2. Coordination- How do the various non-governmental groups coordinate their activities (if they do at all)?
3. Sustainability- What is the exit plan? Is the Global Fund going to continue to give money to China for the next 15-20 years?
3. It’s about diplomacy and dialogue, not aid.
The interaction provides a unique opportunity to promote the uptake of such universal values as transparency, accountability and inclusion through democratic processes.
This gets to the heart of why most donors provide foreign aid for health- it’s for a specific agenda that fits with the donor, and not purely (or mainly) for altruistic reasons. As I noted in the previous blog, Ed Gomez and I have been looking into the role of the international community in domestic health financing in the major middle-income countries. Given that external funding constitutes such a small percentage of health financing in these middle-income countries, it seems counter-intuitive that donors would see relatively small investments (for the recipient country) and large investments for them as worthwhile. What we have found for Brazil and India is that these small monies are used catalytically- thus relatively small amounts of money are being used to pull domestic spending towards the goals of the global community, ie. donors. And the monies that are being given to these countries are tied to a specific agenda- whether normative, political or geostrategic.
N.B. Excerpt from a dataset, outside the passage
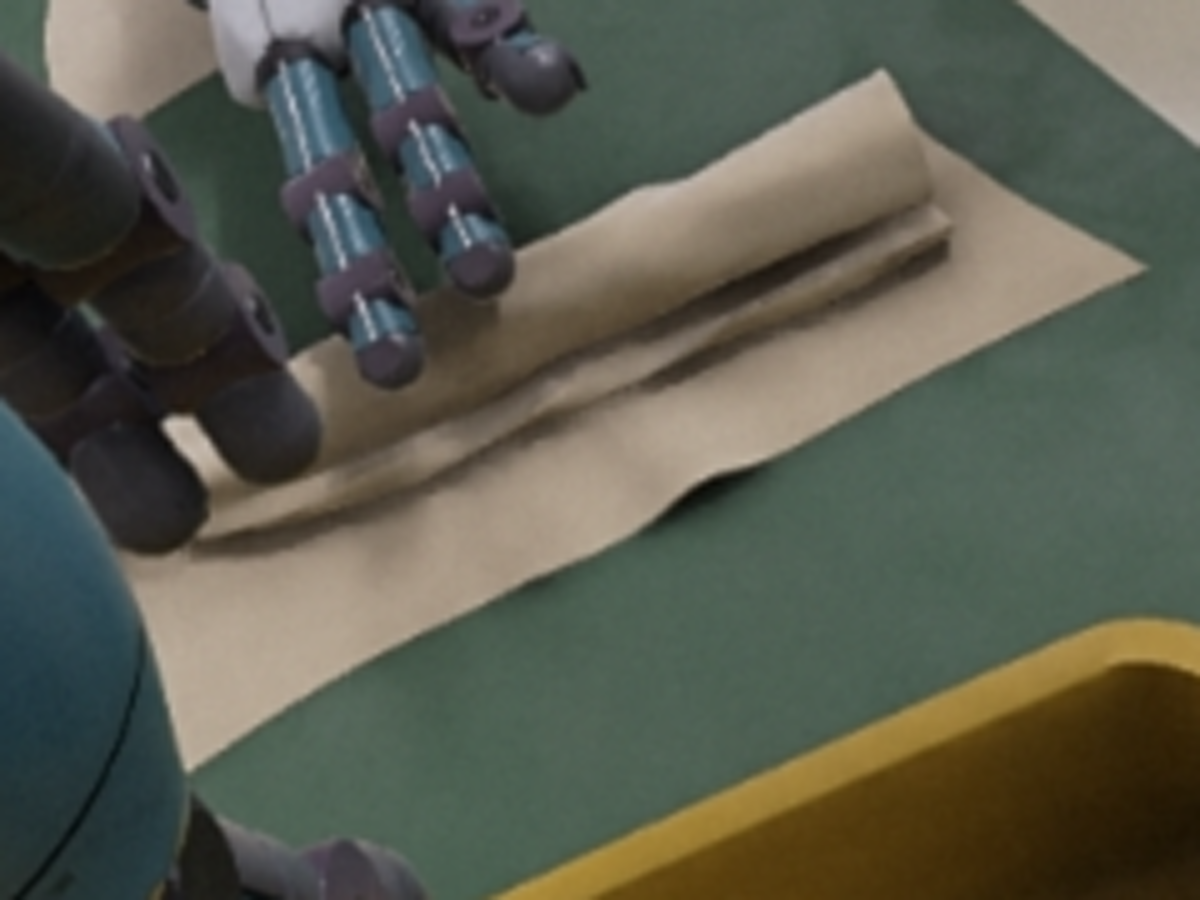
Thompson and Ping make this interest explicit- the U.S. (and the Global Fund) should continue to keep giving China money because it is in the U.S. interest to do so- for promoting ‘Western’ norms (such as transparency, public participation, accountability) and for strengthening China’s health system thus helping prevent the spread of infectious disease.
While these are fair arguments, there’s also a strong case to be made for limited aid dollars to go to the most in-need countries, such as Malawi, Haiti, and Niger, whose governments are struggling to meet the basic needs of their populations, to the most vulnerable individuals, such as children, for the most common and life-threatening diseases, such as malaria and TB. These should take priority over the interests of donor countries.
But perhaps I’m too much of an idealist.